The candidates also agree that a limitation on expenditures would have had a major impact on the election. Rodriguez and Avila believe that they could have raised more money with a spending cap. Avila noted that a spending cap would have put all the candidates on an equal footing, thus Alatorre would have had a tougher fight. “If there had been an expenditure ceiling, it would have been a whole new ballgame,” Rodriguez said.

Alatorre received money from more than 600 contributors, who gave an average of $382 each. Most of these contributors (nearly 60%) “maxed out” by giving the $500 permitted under the law. Alatorre did not concentrate on the small donors: less than $1,000 came from donors giving under $100. Rodriguez collected the maximum $500 amount from 57% of his contributors, Avila from 27% of his.

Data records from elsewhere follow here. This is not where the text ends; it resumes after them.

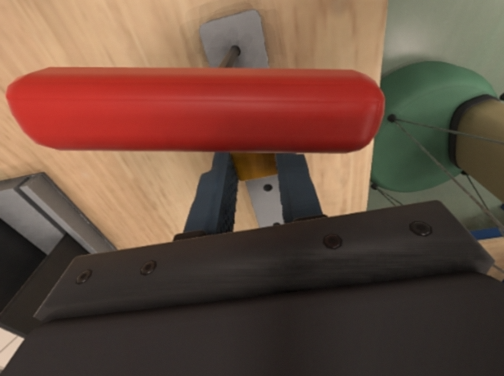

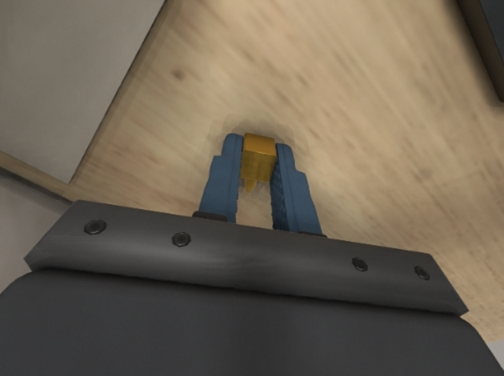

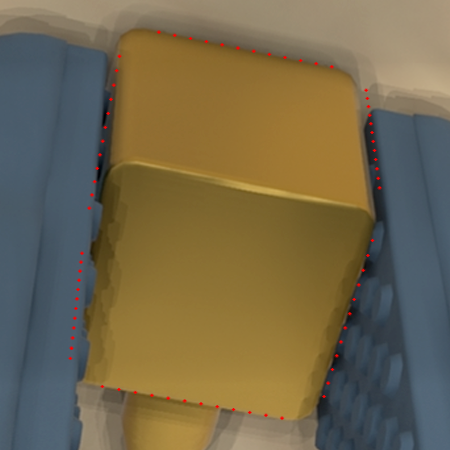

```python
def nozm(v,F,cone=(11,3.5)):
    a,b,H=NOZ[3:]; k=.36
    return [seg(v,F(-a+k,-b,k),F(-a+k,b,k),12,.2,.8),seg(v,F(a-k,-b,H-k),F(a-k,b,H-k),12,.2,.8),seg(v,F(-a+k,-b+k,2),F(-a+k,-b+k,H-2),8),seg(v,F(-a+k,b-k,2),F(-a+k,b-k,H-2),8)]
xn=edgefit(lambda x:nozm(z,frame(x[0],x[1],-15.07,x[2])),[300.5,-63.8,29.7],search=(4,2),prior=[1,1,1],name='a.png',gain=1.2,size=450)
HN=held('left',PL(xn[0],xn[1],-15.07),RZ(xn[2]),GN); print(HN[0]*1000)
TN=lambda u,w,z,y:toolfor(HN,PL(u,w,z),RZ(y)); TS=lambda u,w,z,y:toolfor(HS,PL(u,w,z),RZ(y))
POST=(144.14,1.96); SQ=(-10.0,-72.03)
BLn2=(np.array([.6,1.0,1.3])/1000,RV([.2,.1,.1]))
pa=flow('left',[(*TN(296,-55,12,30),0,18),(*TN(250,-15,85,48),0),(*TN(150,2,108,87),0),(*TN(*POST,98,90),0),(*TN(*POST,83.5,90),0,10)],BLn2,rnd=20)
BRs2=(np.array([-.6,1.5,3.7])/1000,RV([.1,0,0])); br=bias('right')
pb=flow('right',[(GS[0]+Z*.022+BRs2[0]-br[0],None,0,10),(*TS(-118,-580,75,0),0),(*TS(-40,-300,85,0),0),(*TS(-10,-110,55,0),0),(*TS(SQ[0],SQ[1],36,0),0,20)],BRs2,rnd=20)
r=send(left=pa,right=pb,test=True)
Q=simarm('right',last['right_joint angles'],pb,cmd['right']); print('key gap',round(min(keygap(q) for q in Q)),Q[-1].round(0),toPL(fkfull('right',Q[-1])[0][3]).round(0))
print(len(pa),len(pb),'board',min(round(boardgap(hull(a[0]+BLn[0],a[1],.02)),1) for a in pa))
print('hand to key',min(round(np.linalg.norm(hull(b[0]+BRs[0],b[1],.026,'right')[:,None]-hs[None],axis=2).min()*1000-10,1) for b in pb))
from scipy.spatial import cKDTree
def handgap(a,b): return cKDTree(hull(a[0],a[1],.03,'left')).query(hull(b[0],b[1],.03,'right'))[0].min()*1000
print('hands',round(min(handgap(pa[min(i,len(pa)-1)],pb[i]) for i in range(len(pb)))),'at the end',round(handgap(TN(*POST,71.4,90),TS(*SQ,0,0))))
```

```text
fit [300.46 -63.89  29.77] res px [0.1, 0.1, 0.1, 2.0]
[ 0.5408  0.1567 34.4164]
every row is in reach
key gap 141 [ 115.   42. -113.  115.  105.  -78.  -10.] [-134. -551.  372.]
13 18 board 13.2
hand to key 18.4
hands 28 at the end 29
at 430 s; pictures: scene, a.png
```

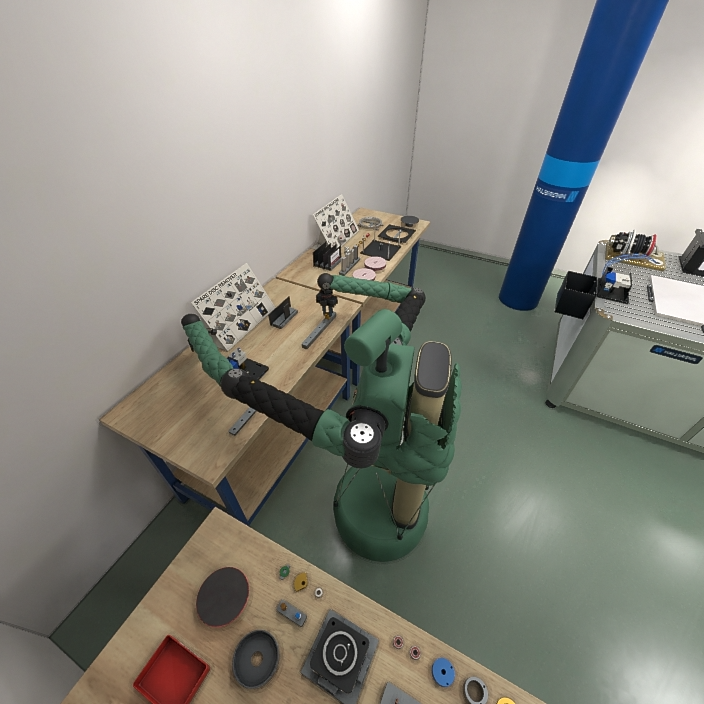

The $500 limit did have the effect of spreading the money around. For example, Alatorre’s 1984 Assembly fund-raising campaign netted him nearly half of his total contributions in amounts over $500. In the Snyder recall election Snyder and Rodriguez both received about two-thirds of their money in contributions over $500.

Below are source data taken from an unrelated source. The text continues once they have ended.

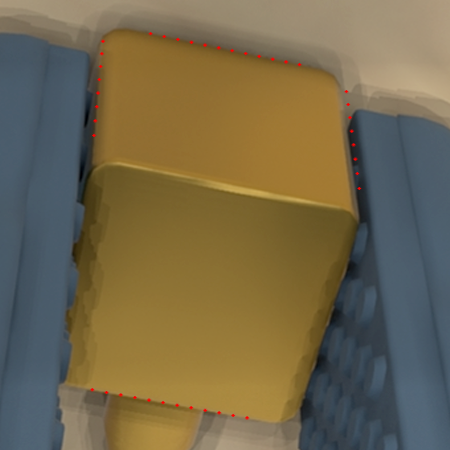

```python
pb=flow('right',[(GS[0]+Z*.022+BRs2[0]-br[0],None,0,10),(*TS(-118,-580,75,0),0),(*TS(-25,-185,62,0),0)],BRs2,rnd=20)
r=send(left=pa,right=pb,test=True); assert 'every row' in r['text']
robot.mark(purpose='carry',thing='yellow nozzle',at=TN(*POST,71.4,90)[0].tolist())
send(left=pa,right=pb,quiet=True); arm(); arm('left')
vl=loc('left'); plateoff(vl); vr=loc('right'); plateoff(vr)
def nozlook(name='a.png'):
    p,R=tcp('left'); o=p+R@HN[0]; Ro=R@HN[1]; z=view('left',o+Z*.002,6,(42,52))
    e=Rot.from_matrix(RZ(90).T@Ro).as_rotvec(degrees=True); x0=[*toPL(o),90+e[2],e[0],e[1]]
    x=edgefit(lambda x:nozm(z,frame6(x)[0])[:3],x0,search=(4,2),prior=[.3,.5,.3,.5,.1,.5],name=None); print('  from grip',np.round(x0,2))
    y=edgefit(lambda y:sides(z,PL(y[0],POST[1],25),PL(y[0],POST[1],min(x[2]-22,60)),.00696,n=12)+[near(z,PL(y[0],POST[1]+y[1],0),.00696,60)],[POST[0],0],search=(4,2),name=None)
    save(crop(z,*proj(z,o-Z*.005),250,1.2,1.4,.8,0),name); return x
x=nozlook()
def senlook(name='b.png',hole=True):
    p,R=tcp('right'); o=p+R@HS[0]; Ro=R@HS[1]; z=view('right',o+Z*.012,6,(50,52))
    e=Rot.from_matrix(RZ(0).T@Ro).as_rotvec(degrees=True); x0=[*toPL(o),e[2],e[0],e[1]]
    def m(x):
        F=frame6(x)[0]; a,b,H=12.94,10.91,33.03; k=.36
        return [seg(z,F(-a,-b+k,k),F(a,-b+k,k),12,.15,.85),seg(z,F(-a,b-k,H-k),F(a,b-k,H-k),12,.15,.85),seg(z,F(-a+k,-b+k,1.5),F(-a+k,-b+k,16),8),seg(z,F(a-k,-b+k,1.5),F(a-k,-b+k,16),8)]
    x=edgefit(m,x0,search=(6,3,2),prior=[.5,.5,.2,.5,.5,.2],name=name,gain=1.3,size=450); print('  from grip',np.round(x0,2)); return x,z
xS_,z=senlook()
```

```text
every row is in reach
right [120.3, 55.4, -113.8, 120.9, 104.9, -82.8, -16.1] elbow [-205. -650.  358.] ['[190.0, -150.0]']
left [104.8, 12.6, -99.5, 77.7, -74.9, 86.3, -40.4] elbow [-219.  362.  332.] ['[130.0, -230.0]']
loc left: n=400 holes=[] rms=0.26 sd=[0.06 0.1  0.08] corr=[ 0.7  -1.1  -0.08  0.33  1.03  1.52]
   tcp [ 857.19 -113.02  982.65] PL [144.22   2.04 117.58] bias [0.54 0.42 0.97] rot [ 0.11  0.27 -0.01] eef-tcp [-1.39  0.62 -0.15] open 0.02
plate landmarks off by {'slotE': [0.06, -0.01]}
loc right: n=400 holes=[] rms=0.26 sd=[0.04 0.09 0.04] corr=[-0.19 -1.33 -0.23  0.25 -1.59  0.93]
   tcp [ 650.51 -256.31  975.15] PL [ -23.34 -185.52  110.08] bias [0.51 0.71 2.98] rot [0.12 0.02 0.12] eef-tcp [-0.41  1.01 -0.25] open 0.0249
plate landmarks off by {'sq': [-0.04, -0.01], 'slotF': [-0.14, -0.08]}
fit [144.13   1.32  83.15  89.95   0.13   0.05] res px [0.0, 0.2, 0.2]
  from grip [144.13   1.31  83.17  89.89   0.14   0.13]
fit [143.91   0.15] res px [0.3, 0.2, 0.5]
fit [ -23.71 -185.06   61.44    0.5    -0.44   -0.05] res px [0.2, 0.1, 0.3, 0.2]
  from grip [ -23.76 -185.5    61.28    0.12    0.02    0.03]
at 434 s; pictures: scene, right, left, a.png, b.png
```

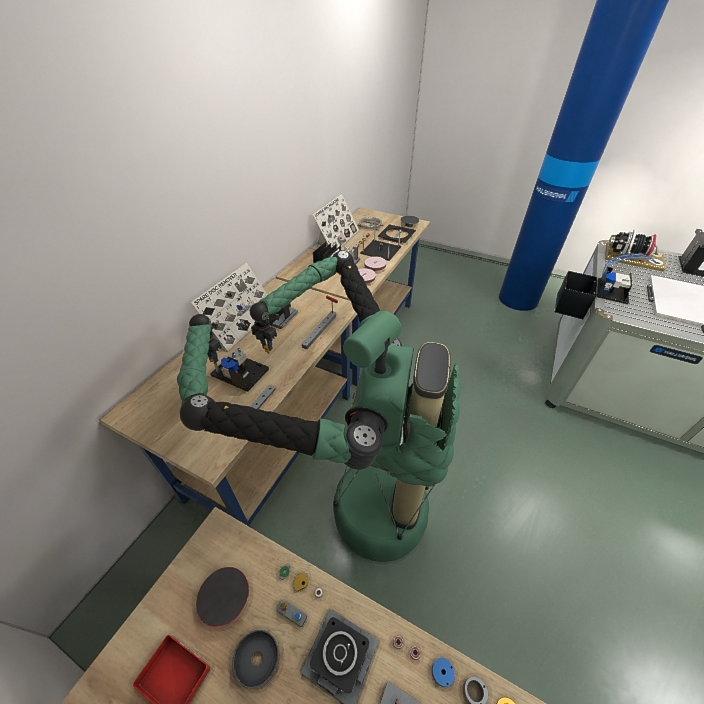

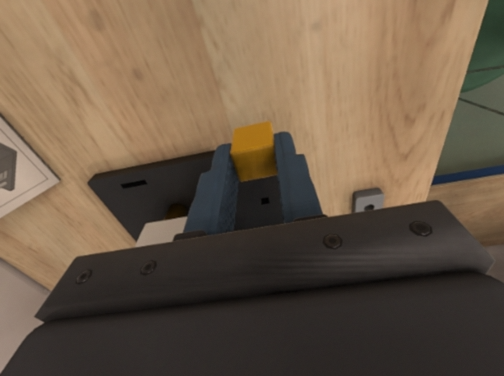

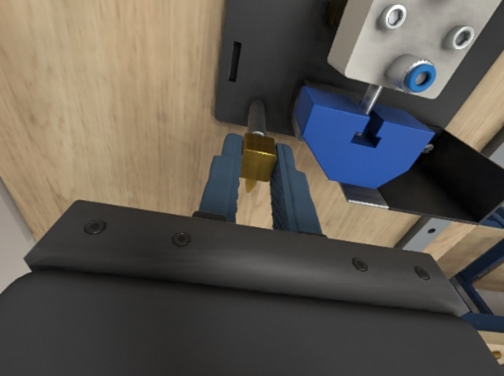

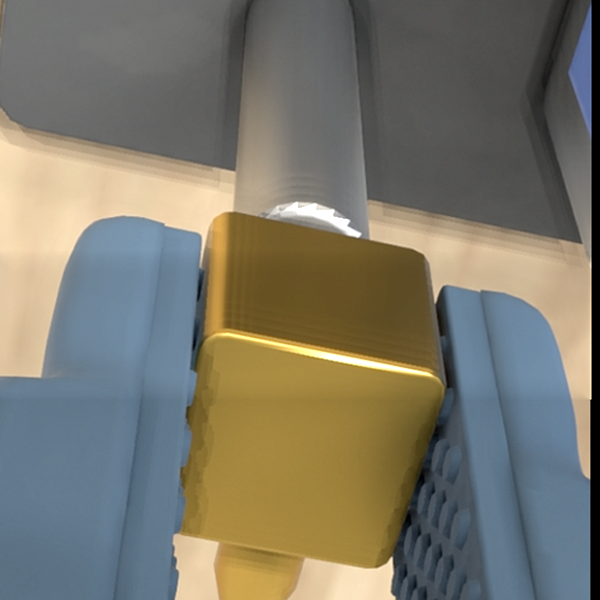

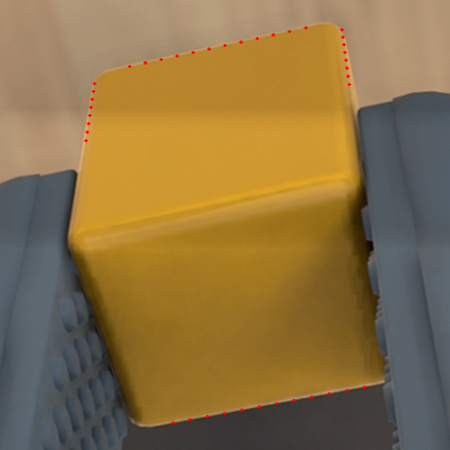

Alatorre gathered his money much differently in his City Council race than for his 1984 Assembly contest, in which he also raised more than $200,000. Much to the surprise of most veteran political observers, Alatorre raised nearly half of his money for the council race from individuals and only 44% from businesses. (Other sources such as labor and Assembly colleagues provided the remaining 6%.) Contrast these figures to his Assembly fund raising, where he collected 21% from individuals and more than two-thirds from business interests.

A common perception is that developer money dominates local elections. In Los Angeles, developer money is an important but not an overwhelming factor. For example, when he was fighting a recall effort, Snyder received about 27% of his $500,000 from development interests. They accounted for about 18% of Alatorre’s totals.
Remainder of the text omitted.